New Hampshire does not keep track of abortion statistics and report aggregate non-identifying data to the federal Centers for Disease Control, unlike nearly every other state in the Union. Anyone who calls a stats law a threat to “abortion justice” needs to take up the matter with the CDC, which has published abortion surveillance data for decades.

New Hampshire has an unenforced buffer zone law, passed at the behest of abortion advocates who want to prevent any demonstration outside abortion facilities. Under the law, abortion facility managers may determine the time and location of activities on public sidewalks within 25 feet of the facility. The law draws no distinction between peaceful pro-life witness and violent confrontation. It does not require that laws against trespass or harassment be enforced before First Amendment rights are abrogated. No wonder the law’s unenforced. Would repeal of that buffer zone law represent a threat to “abortion justice”? Take that up with the U.S. Supreme Court, which unanimously struck down a very similar Massachusetts law, on narrow grounds. Even Justice Ginsburg joined that decision.

Respecting the dignity and value of each human life from conception onward is still a step too far for some of my neighbors who are drawn to phrases like “abortion justice” and “access to abortion.” We’ll get there, I hope. In the meantime, consider this: how much justice is there in not requiring medical involvement in abortion, or in failing to collect and report abortion data to the CDC, or in trying to abrogate First Amendment rights of public, peaceful, prayerful pro-life witnesses?

Rallies come and go, and these abortion-advocacy gatherings will be no different. If they leave anything in their wake, I hope it will be the jarring impression left by the oxymoron “abortion justice.”

Recent House roll calls: limiting late-term abortion, HB 625

The New Hampshire House voted 191-160 to pass HB 625, limiting abortions after 24 weeks’ gestation, with an exception for a mother’s medical emergency. The roll call is on the General Court website.

Contact information for representatives is on the General Court site as well. Thank-yous where they’re due would undoubtedly be welcomed.

A few notes

Committee recommendation overturned

Before voting on an “Ought to Pass” motion, the House had to take up the Judiciary Committee’s 11-10 recommendation of “Inexpedient to Legislate.” The House overturned the committee recommendation, as it later did with the committee’s ITL recommendation for HB 233 (born-alive protection).

No walkout

Unlike with the born-alive protection bill, there was no walkout by HB 625’s opponents.
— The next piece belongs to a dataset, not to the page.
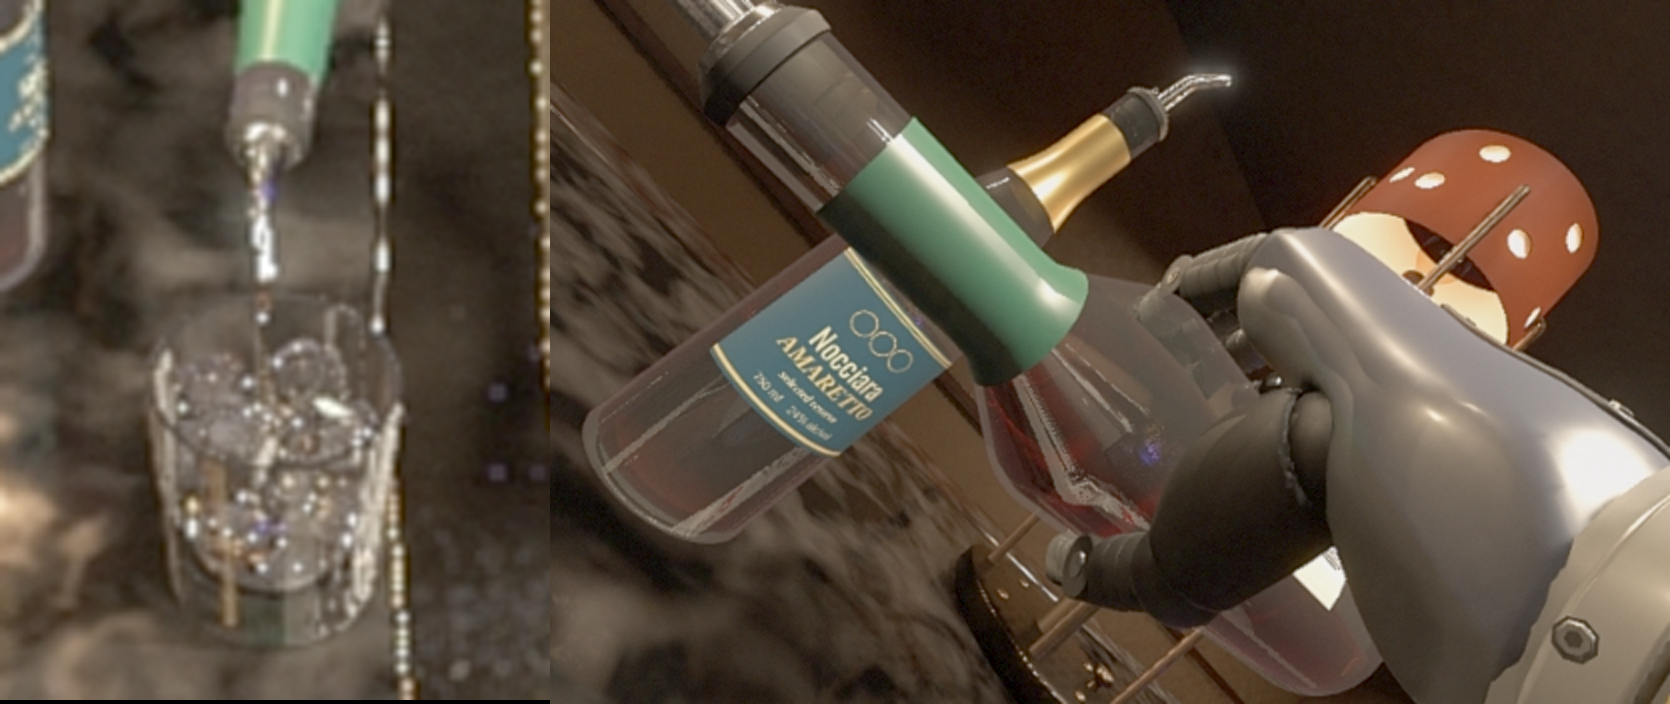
Only thirteen representatives are on the roll call as “Not Voting.”

Protecting born-alive children triggered a walkout by some House members, while limiting abortion did not. Interesting contrast there.

I have a separate post on the born-alive vote.

Party lines

The vote was generally along party lines, with Republicans in the majority. The exceptions are noted here.
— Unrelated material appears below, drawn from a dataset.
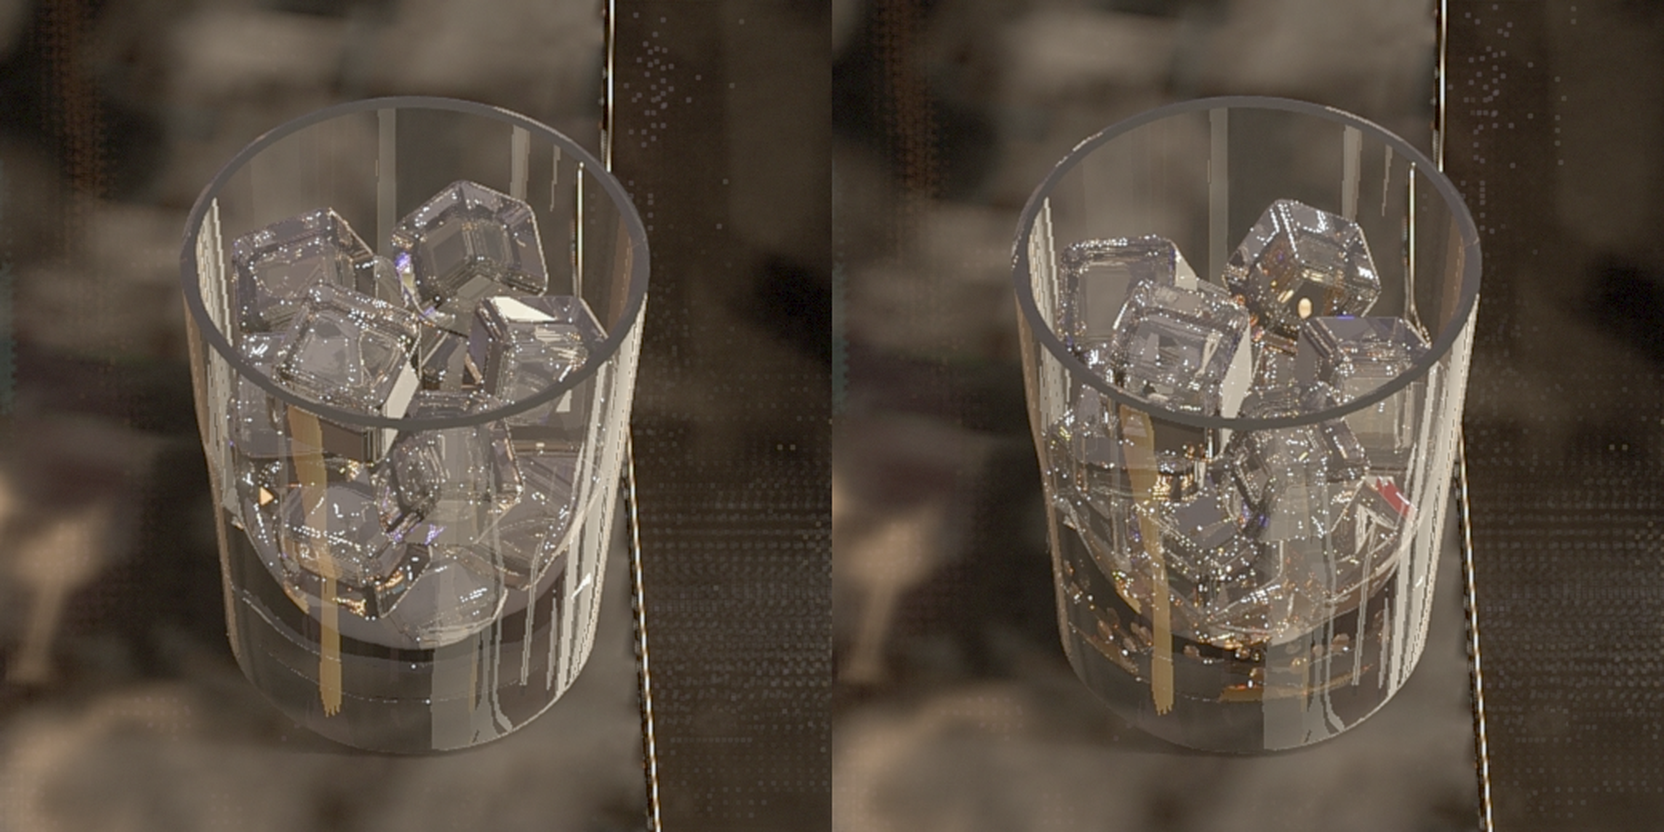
Three Democrats joined 188 Republicans in voting “Ought to Pass (OTP)”: Richard Ames (Jaffrey), Stacie-Marie Laughton (Nashua), and John Mann (Alstead).

Fourteen Republicans joined 146 Democrats in opposing the OTP motion: James Allard (Pittsfield), Lex Berezhny (Grafton), Joseph Depalma IV (Littleton), Oliver Ford (Chester), Edward “Ned” Gordon (Bristol; Chairman of House Judiciary; voted against bill in committee), John Hunt (Rindge), John Lewicke (Mason), Norman Major (Plaistow), James Mason (Franklin), Russell Ober (Hudson), Diane Pauer (Brookline), Andrew Prout (Hudson), Dan Wolf (Newbury), and Josh Yokela (Fremont).

Next step

HB 625 will head to the Senate, where Republicans hold a 14-10 majority. As seen with the House roll call, though, party lines won’t necessarily hold.